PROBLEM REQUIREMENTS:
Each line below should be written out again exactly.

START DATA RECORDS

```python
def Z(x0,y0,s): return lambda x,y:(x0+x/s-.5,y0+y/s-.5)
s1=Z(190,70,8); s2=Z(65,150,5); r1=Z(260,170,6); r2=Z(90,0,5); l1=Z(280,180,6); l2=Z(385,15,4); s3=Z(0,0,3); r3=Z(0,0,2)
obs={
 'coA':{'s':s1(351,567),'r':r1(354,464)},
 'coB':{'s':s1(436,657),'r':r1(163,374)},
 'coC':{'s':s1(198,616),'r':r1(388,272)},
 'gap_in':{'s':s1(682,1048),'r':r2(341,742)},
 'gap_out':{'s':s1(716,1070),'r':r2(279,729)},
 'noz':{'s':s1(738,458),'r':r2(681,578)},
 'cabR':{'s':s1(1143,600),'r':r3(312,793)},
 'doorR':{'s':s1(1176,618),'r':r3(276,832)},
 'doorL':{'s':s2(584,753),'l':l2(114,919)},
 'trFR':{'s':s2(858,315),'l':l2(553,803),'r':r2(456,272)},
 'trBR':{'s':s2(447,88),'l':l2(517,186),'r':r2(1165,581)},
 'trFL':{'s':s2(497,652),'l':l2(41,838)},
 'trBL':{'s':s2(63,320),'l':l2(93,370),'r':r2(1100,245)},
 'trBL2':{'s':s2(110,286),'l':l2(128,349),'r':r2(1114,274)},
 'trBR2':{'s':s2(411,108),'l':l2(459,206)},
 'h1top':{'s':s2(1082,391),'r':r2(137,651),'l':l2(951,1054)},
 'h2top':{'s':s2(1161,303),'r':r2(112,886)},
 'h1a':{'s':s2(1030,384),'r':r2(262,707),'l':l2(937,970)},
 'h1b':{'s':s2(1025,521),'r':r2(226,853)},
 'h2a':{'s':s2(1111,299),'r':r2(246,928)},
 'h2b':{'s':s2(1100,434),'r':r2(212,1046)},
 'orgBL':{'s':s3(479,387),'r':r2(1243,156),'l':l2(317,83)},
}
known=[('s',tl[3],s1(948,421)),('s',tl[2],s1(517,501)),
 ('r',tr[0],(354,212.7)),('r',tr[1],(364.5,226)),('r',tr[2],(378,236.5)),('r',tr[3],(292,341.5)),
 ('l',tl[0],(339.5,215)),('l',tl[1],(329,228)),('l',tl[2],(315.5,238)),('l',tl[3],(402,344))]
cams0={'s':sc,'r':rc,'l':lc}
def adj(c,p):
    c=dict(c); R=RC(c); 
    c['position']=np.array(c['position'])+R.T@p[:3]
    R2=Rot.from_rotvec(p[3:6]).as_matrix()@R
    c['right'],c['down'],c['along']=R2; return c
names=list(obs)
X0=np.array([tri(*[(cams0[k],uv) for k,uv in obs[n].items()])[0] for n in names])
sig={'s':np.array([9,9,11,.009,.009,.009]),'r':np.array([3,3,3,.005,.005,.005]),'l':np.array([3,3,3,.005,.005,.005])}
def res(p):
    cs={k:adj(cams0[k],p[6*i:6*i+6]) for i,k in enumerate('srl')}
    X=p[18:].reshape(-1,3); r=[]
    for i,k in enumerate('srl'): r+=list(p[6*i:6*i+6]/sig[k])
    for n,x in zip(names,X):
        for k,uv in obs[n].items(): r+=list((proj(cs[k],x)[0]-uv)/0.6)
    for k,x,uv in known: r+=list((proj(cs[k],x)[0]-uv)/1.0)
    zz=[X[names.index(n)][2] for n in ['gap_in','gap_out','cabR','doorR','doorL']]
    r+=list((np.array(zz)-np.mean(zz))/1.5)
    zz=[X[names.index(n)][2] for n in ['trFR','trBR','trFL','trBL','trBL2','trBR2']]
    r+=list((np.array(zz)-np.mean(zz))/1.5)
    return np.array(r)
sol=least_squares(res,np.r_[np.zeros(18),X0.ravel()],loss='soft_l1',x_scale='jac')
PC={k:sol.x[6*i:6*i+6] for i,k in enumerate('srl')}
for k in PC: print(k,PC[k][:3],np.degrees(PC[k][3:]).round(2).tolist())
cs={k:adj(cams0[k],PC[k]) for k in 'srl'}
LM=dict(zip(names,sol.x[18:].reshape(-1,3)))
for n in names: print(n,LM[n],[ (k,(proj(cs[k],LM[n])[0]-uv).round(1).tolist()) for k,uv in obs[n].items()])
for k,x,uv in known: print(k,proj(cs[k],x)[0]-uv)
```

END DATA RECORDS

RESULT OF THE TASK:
```python
def Z(x0,y0,s): return lambda x,y:(x0+x/s-.5,y0+y/s-.5)
s1=Z(190,70,8); s2=Z(65,150,5); r1=Z(260,170,6); r2=Z(90,0,5); l1=Z(280,180,6); l2=Z(385,15,4); s3=Z(0,0,3); r3=Z(0,0,2)
obs={
 'coA':{'s':s1(351,567),'r':r1(354,464)},
 'coB':{'s':s1(436,657),'r':r1(163,374)},
 'coC':{'s':s1(198,616),'r':r1(388,272)},
 'gap_in':{'s':s1(682,1048),'r':r2(341,742)},
 'gap_out':{'s':s1(716,1070),'r':r2(279,729)},
 'noz':{'s':s1(738,458),'r':r2(681,578)},
 'cabR':{'s':s1(1143,600),'r':r3(312,793)},
 'doorR':{'s':s1(1176,618),'r':r3(276,832)},
 'doorL':{'s':s2(584,753),'l':l2(114,919)},
 'trFR':{'s':s2(858,315),'l':l2(553,803),'r':r2(456,272)},
 'trBR':{'s':s2(447,88),'l':l2(517,186),'r':r2(1165,581)},
 'trFL':{'s':s2(497,652),'l':l2(41,838)},
 'trBL':{'s':s2(63,320),'l':l2(93,370),'r':r2(1100,245)},
 'trBL2':{'s':s2(110,286),'l':l2(128,349),'r':r2(1114,274)},
 'trBR2':{'s':s2(411,108),'l':l2(459,206)},
 'h1top':{'s':s2(1082,391),'r':r2(137,651),'l':l2(951,1054)},
 'h2top':{'s':s2(1161,303),'r':r2(112,886)},
 'h1a':{'s':s2(1030,384),'r':r2(262,707),'l':l2(937,970)},
 'h1b':{'s':s2(1025,521),'r':r2(226,853)},
 'h2a':{'s':s2(1111,299),'r':r2(246,928)},
 'h2b':{'s':s2(1100,434),'r':r2(212,1046)},
 'orgBL':{'s':s3(479,387),'r':r2(1243,156),'l':l2(317,83)},
}
known=[('s',tl[3],s1(948,421)),('s',tl[2],s1(517,501)),
 ('r',tr[0],(354,212.7)),('r',tr[1],(364.5,226)),('r',tr[2],(378,236.5)),('r',tr[3],(292,341.5)),
 ('l',tl[0],(339.5,215)),('l',tl[1],(329,228)),('l',tl[2],(315.5,238)),('l',tl[3],(402,344))]
cams0={'s':sc,'r':rc,'l':lc}
def adj(c,p):
    c=dict(c); R=RC(c); 
    c['position']=np.array(c['position'])+R.T@p[:3]
    R2=Rot.from_rotvec(p[3:6]).as_matrix()@R
    c['right'],c['down'],c['along']=R2; return c
names=list(obs)
X0=np.array([tri(*[(cams0[k],uv) for k,uv in obs[n].items()])[0] for n in names])
sig={'s':np.array([9,9,11,.009,.009,.009]),'r':np.array([3,3,3,.005,.005,.005]),'l':np.array([3,3,3,.005,.005,.005])}
def res(p):
    cs={k:adj(cams0[k],p[6*i:6*i+6]) for i,k in enumerate('srl')}
    X=p[18:].reshape(-1,3); r=[]
    for i,k in enumerate('srl'): r+=list(p[6*i:6*i+6]/sig[k])
    for n,x in zip(names,X):
        for k,uv in obs[n].items(): r+=list((proj(cs[k],x)[0]-uv)/0.6)
    for k,x,uv in known: r+=list((proj(cs[k],x)[0]-uv)/1.0)
    zz=[X[names.index(n)][2] for n in ['gap_in','gap_out','cabR','doorR','doorL']]
    r+=list((np.array(zz)-np.mean(zz))/1.5)
    zz=[X[names.index(n)][2] for n in ['trFR','trBR','trFL','trBL','trBL2','trBR2']]
    r+=list((np.array(zz)-np.mean(zz))/1.5)
    return np.array(r)
sol=least_squares(res,np.r_[np.zeros(18),X0.ravel()],loss='soft_l1',x_scale='jac')
PC={k:sol.x[6*i:6*i+6] for i,k in enumerate('srl')}
for k in PC: print(k,PC[k][:3],np.degrees(PC[k][3:]).round(2).tolist())
cs={k:adj(cams0[k],PC[k]) for k in 'srl'}
LM=dict(zip(names,sol.x[18:].reshape(-1,3)))
for n in names: print(n,LM[n],[ (k,(proj(cs[k],LM[n])[0]-uv).round(1).tolist()) for k,uv in obs[n].items()])
for k,x,uv in known: print(k,proj(cs[k],x)[0]-uv)
```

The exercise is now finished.